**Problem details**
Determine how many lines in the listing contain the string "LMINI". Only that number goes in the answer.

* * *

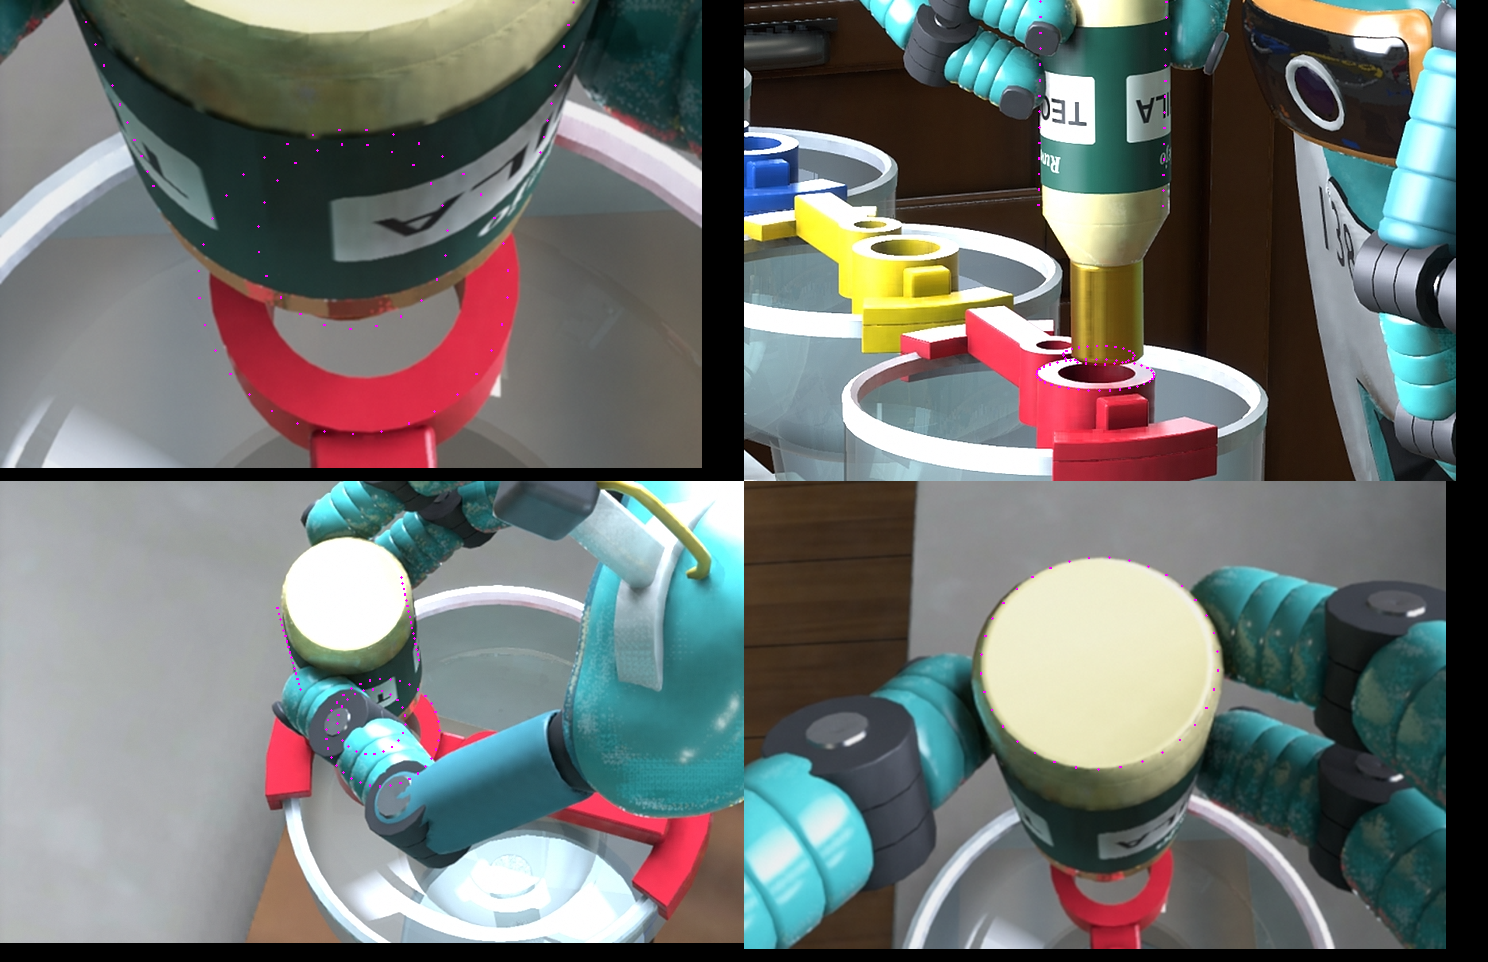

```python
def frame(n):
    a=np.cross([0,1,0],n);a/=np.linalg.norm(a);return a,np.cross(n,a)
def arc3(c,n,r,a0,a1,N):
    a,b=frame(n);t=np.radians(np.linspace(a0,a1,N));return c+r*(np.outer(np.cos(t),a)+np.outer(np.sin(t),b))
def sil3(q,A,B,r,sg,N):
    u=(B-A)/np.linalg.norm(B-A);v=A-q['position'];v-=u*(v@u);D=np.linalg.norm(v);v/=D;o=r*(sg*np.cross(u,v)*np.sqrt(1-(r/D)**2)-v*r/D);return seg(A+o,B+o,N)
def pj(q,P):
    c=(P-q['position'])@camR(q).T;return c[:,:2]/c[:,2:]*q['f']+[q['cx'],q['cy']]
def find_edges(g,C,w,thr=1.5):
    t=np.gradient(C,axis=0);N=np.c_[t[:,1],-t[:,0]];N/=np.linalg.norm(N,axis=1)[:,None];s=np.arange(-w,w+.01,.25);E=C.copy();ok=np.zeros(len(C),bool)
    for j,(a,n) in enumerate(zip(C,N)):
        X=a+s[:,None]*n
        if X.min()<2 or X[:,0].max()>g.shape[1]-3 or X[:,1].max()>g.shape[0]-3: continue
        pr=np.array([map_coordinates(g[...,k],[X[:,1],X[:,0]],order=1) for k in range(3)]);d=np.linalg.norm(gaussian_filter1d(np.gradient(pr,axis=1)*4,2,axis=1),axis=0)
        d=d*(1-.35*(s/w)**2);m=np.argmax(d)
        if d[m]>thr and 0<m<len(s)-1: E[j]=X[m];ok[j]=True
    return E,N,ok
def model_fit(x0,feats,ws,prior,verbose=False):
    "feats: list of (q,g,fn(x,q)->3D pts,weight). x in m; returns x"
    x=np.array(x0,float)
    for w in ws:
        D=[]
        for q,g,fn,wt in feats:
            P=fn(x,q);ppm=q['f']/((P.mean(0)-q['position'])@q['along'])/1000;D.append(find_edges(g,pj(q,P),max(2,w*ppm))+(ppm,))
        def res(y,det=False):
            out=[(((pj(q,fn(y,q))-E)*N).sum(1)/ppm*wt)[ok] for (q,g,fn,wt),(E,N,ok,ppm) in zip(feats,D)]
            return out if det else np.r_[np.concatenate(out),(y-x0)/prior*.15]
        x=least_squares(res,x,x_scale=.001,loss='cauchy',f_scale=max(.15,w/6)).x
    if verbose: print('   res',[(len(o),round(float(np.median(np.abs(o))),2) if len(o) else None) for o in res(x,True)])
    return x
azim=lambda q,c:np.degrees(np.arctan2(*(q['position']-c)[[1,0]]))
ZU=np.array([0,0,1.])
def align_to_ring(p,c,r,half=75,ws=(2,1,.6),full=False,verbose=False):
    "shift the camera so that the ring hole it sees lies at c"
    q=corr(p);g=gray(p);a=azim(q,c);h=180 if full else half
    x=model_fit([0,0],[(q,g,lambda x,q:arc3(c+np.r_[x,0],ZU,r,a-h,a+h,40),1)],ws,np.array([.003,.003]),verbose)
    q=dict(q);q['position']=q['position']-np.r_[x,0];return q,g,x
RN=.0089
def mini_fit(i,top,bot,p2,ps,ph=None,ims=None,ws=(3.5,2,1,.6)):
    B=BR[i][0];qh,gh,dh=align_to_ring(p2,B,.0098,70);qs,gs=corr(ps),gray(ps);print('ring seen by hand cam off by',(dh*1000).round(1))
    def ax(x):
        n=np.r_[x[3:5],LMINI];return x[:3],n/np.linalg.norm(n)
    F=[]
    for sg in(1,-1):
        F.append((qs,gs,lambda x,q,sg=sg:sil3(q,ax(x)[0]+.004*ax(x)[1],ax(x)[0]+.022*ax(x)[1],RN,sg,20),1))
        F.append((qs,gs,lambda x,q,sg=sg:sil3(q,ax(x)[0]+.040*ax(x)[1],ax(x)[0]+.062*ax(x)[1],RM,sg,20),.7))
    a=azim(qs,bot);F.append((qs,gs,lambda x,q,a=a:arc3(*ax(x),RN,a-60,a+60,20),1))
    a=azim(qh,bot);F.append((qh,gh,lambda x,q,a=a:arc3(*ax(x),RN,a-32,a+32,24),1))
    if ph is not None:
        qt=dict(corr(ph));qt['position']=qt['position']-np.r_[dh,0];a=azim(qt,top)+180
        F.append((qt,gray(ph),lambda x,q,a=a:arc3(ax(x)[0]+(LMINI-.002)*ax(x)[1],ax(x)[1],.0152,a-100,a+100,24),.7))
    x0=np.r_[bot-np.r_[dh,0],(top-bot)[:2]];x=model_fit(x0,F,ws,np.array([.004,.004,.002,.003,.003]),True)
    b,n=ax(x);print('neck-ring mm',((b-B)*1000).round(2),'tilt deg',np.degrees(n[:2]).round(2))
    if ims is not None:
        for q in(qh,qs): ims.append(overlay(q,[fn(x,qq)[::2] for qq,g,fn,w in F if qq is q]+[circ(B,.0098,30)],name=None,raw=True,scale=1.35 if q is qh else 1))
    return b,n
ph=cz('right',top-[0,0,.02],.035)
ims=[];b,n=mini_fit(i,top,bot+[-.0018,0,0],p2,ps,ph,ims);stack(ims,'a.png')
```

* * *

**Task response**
2